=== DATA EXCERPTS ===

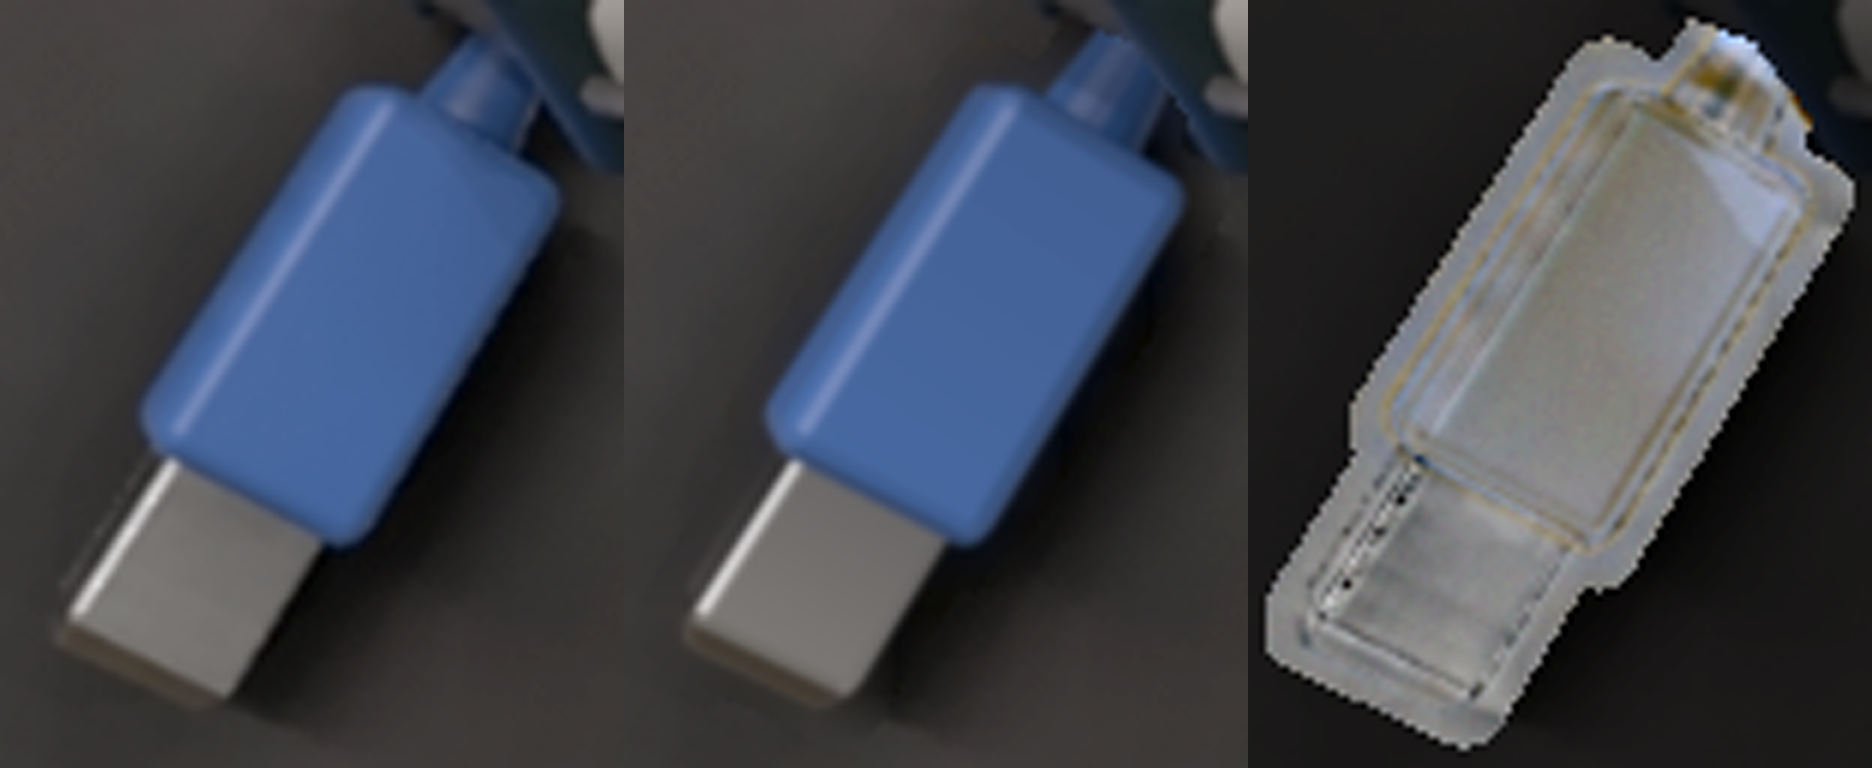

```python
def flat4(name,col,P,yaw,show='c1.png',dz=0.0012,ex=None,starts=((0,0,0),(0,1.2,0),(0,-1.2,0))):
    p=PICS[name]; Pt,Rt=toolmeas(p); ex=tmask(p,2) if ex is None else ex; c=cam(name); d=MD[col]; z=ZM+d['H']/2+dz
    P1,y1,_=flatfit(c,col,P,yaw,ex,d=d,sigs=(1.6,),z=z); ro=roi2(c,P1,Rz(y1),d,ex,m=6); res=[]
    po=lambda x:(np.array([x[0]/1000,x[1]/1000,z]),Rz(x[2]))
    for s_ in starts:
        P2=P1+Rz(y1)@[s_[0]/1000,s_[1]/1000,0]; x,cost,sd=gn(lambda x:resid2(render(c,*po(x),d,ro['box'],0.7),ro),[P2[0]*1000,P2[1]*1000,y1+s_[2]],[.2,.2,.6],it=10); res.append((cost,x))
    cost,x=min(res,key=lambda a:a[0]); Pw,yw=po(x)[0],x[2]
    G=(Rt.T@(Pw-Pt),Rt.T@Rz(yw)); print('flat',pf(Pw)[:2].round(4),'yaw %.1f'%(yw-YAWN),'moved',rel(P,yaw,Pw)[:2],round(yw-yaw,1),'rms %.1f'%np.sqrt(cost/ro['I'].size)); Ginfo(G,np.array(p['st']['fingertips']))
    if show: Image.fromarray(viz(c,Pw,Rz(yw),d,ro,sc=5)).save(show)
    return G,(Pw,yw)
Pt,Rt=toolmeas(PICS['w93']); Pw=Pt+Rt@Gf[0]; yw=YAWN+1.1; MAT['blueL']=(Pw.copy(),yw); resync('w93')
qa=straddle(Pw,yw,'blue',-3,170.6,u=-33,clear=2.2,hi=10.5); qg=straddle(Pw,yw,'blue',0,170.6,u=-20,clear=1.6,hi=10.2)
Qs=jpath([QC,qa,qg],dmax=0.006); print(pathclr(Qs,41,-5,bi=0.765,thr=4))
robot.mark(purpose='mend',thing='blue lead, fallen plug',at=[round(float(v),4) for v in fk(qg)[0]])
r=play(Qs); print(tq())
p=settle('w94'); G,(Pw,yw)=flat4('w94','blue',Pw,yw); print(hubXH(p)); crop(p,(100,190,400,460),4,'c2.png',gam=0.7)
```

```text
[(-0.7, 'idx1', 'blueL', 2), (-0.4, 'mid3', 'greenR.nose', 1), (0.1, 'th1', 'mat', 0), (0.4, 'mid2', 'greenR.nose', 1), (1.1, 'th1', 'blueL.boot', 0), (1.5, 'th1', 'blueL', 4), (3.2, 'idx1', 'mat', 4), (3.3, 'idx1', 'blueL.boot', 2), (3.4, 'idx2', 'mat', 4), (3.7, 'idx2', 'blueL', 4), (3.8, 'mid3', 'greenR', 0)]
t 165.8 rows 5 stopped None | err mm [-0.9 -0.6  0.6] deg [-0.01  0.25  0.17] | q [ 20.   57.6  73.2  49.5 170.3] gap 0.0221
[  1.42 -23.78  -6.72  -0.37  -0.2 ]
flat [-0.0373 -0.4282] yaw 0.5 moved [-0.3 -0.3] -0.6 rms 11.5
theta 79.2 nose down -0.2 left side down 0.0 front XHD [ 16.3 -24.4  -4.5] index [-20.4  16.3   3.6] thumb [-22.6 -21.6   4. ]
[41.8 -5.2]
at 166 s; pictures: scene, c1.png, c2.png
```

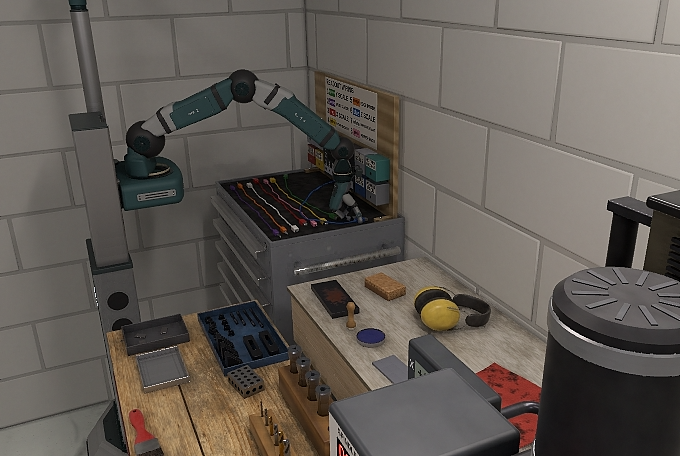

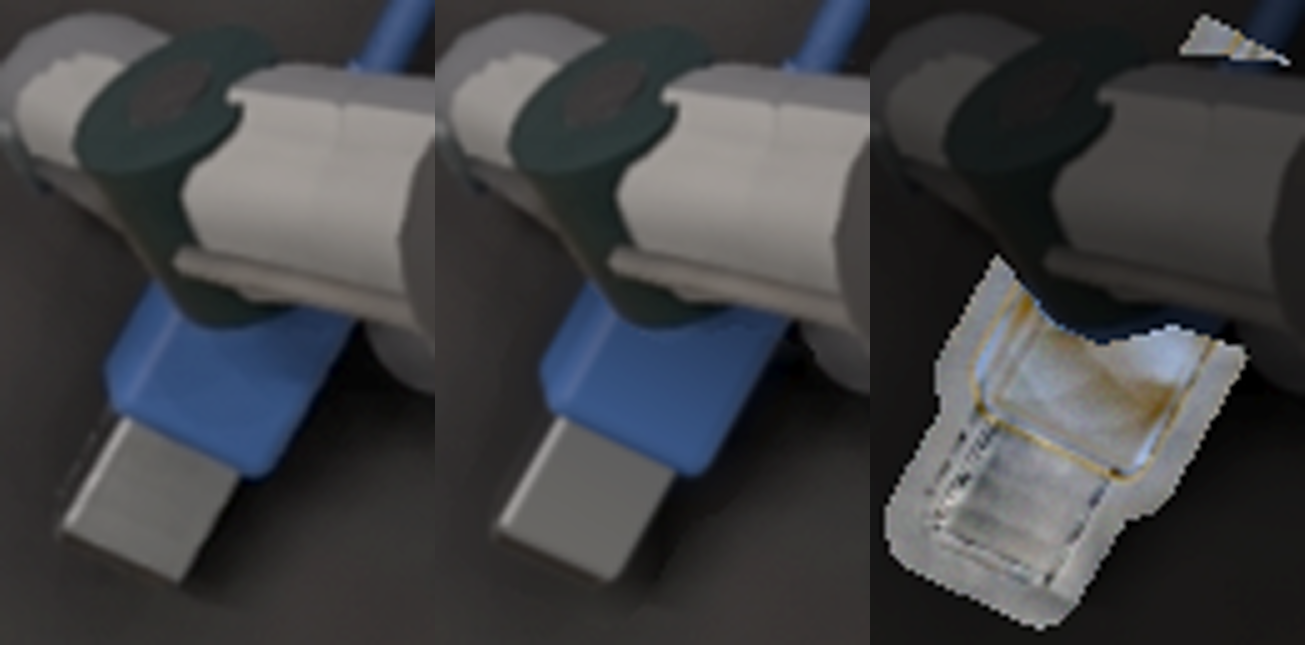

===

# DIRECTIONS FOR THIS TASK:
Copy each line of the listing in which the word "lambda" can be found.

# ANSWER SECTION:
    po=lambda x:(np.array([x[0]/1000,x[1]/1000,z]),Rz(x[2]))
        P2=P1+Rz(y1)@[s_[0]/1000,s_[1]/1000,0]; x,cost,sd=gn(lambda x:resid2(render(c,*po(x),d,ro['box'],0.7),ro),[P2[0]*1000,P2[1]*1000,y1+s_[2]],[.2,.2,.6],it=10); res.append((cost,x))
    cost,x=min(res,key=lambda a:a[0]); Pw,yw=po(x)[0],x[2]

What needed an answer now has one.